うまく誘導されて、魔力を吸われた冒険者が多いのかも。
「それにしても、もし私たちが報告優先で王都に戻って、これが発動していたとしたら…。」
「王都に被害が及んだかも?」
「そうなると、どこまで王都の人たちを守り切れるかは、運次第だったね。」
「まあ、実際のところは此処にいるけどね。」
バチバチと音を立てて、ゆっくりと上下逆方向に回転する八角陣。
すると、上の八角陣から、巨体が姿を現す。
身の丈5mに迫ろうかという巨体。
4本の手には、同じく巨大な剣が握られている。
うへえ、というちょっと間抜けな感想を漏らすシトラス。
でもまあ、気持ちは分かる。
「えっと…これって、名前あったっけ?」
「似たような魔物はいたと思いますが、大きさが違いますね。」
「スケルトンナイトのこと?」
「はい。」
巨大な四本腕の骸骨。
一般的に言われるスケルトンナイトは大きさは人並み、腕も2本という常識的な見た目だ。
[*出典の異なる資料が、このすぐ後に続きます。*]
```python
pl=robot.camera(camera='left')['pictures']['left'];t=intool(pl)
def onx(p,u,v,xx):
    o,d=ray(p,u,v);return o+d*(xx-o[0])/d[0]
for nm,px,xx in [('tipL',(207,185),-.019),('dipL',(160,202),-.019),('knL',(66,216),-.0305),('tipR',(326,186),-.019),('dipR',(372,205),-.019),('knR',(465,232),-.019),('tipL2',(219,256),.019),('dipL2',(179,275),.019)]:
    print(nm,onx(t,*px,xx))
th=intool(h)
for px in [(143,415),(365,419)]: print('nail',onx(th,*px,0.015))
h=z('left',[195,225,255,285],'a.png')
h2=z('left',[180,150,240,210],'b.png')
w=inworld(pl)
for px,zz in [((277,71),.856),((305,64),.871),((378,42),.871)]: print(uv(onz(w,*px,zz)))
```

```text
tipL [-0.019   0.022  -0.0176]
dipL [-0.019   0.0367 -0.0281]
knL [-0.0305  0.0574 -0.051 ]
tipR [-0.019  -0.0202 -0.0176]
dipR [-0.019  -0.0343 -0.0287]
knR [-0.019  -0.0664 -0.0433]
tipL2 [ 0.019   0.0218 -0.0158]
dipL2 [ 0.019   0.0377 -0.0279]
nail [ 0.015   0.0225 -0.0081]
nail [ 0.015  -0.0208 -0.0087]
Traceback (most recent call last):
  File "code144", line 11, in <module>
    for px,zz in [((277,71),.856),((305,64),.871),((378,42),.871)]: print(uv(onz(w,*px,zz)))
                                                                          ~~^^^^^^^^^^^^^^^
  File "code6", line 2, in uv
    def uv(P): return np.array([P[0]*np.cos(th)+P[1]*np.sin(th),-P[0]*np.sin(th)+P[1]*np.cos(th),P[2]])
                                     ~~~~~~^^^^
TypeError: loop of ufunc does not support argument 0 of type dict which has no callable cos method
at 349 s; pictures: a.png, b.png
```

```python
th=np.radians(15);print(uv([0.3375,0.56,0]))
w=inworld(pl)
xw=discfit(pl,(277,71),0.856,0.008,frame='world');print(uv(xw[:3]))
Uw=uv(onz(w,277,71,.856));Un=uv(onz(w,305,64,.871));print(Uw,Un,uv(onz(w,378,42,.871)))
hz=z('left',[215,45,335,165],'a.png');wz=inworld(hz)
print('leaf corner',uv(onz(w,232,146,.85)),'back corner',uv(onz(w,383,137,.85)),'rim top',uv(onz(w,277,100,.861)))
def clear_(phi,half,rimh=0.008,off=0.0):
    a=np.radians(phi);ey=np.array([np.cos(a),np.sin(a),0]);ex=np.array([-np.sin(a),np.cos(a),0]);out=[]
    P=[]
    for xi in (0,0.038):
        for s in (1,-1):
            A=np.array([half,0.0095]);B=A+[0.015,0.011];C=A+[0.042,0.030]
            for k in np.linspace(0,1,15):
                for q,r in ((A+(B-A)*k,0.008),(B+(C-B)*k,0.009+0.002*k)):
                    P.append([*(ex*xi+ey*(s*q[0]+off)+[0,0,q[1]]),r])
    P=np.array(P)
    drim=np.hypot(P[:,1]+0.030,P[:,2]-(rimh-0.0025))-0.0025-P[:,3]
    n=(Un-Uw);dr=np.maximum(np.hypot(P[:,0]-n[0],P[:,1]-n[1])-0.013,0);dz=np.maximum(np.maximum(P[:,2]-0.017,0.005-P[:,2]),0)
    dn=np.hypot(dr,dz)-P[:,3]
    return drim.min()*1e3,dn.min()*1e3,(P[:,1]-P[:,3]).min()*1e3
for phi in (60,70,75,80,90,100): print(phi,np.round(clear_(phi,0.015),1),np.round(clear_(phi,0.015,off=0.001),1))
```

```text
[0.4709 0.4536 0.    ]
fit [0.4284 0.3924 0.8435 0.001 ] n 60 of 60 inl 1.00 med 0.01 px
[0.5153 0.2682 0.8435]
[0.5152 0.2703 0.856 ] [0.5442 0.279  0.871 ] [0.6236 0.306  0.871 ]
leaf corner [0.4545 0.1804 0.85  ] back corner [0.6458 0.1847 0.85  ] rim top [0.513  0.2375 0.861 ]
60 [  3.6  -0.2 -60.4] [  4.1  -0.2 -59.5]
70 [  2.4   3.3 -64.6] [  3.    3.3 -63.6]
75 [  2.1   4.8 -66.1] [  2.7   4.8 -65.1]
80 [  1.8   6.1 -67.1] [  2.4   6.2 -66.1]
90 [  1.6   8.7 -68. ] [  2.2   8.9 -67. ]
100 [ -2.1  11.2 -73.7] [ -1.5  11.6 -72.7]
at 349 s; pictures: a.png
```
でも、目の前の巨大な骸骨は、明らかにそれとは見た目も雰囲気も全く違う、禍々しいものだ。
「まあ、多少は歯ごたえがあればいいわね。」
というシトラスは余裕の表情だが、しっかりと相手の様子を見定めているようだし、油断はしていないようだ。
僕も油断なく様子を見ていたところ、その骸骨に異変が起きる。
突然、力が抜けたように膝から崩れ落ちると、全身の骨という骨がバラバラと崩れて地面に落ち始める。
骨自体は軽いのか、カラカラと乾いた音を立てながら召喚陣の上に広がる骨。
えー…という表情のシトラスが見たのは、上空から降り注ぐ骨に「ぎゃー!」と言いながら、召喚陣の上で逃げ惑っている少女だった。